ABSTRACT: The amplification of a CAG repeat in the gene coding for huntingtin (HTT) leads to Huntington’s disease (HD). At the protein level, this translates into the expansion of a poly-glutamine (polyQ) stretch in the HTT N-terminus, which renders HTT aggregation-prone by unknown mechanisms. Here we investigate the effects of polyQ expansion on the HTT-HAP40 complex, where HTT structure is substantially stabilized.

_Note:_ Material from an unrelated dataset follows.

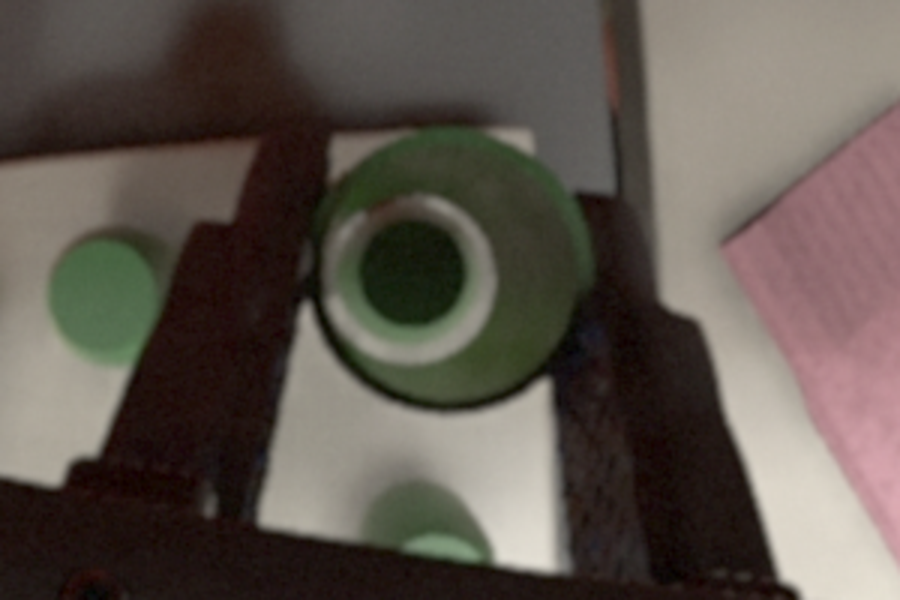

Surprisingly, our biophysical, cryo-EM and crosslinking mass spectrometry experiments reveal no major changes between 17QHTT-HAP40 (wild type), 46QHTT-HAP40 (typical polyQ length in HD patients) and 128QHTT-HAP40 (extreme polyQ length). Thus, the proposed destabilizing effect of HTT polyQ expansion may not suffice to alter the HTT-HAP40 complex, suggesting that polyQ expansion does not have a major global effect on HTT structure.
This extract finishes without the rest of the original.